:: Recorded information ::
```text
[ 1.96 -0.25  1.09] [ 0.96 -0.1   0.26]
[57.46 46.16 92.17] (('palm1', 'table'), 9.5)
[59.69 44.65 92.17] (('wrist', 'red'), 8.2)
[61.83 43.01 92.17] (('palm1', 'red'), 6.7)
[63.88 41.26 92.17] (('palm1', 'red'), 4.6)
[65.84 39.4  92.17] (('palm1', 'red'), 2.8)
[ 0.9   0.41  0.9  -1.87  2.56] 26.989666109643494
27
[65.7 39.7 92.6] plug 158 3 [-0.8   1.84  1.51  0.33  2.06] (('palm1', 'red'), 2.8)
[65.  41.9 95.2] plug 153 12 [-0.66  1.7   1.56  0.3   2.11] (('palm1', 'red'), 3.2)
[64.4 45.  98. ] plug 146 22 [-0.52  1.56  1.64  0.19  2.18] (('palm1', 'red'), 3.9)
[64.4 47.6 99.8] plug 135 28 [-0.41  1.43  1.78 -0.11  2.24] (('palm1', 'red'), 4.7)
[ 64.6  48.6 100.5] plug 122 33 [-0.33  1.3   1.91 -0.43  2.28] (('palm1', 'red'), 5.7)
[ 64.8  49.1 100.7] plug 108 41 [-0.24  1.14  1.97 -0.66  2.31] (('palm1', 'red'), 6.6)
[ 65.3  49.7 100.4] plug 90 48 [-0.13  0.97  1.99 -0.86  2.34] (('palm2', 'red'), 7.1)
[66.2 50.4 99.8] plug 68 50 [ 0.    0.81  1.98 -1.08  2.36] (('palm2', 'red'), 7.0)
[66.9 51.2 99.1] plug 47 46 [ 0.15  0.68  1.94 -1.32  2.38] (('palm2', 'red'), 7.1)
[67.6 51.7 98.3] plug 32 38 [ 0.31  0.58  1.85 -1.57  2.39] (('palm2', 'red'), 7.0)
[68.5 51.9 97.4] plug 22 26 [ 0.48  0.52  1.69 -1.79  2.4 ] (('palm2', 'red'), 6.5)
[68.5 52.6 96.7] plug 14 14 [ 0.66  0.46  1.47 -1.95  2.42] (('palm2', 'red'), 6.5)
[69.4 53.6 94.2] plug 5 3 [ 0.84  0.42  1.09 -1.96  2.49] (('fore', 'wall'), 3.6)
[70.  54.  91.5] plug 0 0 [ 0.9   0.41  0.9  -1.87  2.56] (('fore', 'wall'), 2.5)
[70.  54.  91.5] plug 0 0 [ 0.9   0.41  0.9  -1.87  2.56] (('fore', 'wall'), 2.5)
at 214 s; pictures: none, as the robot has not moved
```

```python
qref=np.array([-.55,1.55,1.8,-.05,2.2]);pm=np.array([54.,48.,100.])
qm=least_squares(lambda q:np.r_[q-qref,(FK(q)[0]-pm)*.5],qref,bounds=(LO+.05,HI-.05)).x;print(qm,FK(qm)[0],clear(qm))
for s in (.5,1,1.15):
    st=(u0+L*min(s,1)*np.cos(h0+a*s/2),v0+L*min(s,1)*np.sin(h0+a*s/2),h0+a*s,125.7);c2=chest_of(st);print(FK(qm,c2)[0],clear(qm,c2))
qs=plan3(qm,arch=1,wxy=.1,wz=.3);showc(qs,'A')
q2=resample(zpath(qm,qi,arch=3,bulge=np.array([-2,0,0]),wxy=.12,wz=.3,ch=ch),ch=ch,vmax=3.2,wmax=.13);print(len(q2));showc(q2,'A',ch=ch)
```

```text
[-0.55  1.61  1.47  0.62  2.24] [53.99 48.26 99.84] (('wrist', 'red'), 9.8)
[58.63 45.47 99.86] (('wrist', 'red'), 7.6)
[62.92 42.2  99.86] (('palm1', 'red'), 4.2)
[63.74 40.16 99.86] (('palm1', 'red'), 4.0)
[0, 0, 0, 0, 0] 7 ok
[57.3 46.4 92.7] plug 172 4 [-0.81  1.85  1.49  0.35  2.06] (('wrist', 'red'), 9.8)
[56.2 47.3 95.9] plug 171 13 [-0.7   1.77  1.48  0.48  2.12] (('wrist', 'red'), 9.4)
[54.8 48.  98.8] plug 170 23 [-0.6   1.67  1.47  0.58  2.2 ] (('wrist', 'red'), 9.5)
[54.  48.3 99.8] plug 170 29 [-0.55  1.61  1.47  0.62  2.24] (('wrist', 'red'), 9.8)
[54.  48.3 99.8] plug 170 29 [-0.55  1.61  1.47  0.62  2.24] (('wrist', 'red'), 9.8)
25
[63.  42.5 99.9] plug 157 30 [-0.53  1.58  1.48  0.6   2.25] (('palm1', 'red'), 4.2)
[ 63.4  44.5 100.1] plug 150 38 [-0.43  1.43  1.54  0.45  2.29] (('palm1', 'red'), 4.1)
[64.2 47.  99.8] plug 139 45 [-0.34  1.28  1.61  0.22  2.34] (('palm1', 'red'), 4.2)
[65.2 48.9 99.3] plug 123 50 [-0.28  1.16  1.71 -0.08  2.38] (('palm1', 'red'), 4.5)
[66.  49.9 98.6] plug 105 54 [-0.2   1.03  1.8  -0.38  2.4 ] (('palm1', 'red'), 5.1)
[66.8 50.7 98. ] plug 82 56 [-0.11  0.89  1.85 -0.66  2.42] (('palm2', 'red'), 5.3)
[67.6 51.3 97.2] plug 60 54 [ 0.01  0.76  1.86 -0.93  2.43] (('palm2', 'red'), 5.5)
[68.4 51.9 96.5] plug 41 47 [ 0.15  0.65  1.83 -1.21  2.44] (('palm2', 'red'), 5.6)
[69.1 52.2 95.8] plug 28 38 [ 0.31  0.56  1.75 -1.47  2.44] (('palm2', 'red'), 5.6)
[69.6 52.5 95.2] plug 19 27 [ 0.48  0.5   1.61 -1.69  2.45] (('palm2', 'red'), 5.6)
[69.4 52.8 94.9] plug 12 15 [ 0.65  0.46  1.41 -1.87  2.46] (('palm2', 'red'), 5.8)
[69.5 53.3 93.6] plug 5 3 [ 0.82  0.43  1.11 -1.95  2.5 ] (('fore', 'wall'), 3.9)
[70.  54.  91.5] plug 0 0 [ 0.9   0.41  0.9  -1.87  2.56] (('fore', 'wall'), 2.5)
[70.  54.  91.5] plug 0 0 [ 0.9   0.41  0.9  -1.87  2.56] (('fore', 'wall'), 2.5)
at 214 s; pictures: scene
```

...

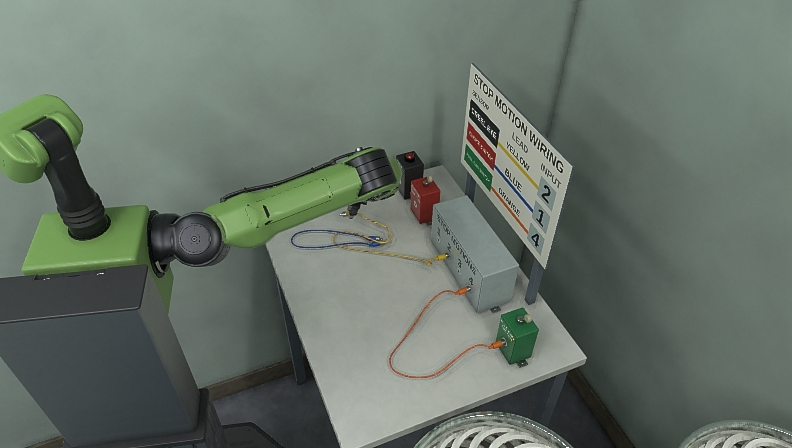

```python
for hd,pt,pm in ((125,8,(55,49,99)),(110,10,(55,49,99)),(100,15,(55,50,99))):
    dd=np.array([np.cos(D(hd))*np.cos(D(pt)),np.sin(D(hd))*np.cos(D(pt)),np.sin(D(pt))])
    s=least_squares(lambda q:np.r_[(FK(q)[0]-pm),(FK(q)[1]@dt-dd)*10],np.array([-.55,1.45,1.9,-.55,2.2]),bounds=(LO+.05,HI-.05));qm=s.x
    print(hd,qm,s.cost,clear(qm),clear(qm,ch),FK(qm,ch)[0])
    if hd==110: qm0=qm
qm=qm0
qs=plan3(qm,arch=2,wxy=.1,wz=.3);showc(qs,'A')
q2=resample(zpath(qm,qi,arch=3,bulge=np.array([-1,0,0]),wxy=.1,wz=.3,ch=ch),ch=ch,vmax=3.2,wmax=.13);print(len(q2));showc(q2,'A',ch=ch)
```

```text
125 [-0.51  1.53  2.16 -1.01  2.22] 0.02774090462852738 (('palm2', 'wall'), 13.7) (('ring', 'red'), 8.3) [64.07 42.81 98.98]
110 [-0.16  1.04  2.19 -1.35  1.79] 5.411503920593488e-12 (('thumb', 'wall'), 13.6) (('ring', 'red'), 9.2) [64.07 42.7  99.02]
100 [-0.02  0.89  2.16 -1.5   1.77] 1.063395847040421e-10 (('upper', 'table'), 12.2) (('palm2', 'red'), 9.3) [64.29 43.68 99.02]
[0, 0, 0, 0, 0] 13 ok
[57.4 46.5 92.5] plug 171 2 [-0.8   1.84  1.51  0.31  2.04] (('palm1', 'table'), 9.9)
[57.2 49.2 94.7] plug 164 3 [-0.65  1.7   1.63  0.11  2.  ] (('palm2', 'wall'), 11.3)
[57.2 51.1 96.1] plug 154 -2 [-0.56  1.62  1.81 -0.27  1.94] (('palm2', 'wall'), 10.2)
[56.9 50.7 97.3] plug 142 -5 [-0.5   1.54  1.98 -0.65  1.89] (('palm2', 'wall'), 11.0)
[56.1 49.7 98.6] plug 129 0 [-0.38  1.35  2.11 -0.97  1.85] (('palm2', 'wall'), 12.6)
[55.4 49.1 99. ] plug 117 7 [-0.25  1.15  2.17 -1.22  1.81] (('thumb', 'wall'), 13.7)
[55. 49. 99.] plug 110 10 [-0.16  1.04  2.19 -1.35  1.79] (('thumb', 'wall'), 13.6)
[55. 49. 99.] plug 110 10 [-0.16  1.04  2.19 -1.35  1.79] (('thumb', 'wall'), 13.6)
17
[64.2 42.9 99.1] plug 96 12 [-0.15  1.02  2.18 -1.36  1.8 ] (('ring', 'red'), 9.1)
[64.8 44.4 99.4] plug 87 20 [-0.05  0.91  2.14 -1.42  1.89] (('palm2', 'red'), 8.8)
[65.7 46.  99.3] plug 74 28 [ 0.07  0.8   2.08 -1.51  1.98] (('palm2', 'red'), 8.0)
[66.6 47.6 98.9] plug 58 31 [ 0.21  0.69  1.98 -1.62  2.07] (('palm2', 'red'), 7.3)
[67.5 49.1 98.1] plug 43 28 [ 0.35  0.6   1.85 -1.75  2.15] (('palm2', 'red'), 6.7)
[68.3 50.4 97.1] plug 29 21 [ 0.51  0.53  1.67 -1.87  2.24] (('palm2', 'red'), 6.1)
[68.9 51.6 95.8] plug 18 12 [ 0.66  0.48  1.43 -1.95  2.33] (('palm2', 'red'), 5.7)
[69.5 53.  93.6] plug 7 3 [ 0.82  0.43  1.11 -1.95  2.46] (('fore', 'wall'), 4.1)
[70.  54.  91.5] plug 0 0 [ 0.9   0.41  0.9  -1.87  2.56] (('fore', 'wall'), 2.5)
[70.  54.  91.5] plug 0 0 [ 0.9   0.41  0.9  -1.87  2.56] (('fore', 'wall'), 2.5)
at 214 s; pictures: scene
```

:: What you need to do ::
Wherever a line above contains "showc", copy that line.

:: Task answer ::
qs=plan3(qm,arch=1,wxy=.1,wz=.3);showc(qs,'A')
q2=resample(zpath(qm,qi,arch=3,bulge=np.array([-2,0,0]),wxy=.12,wz=.3,ch=ch),ch=ch,vmax=3.2,wmax=.13);print(len(q2));showc(q2,'A',ch=ch)
qs=plan3(qm,arch=2,wxy=.1,wz=.3);showc(qs,'A')
q2=resample(zpath(qm,qi,arch=3,bulge=np.array([-1,0,0]),wxy=.1,wz=.3,ch=ch),ch=ch,vmax=3.2,wmax=.13);print(len(q2));showc(q2,'A',ch=ch)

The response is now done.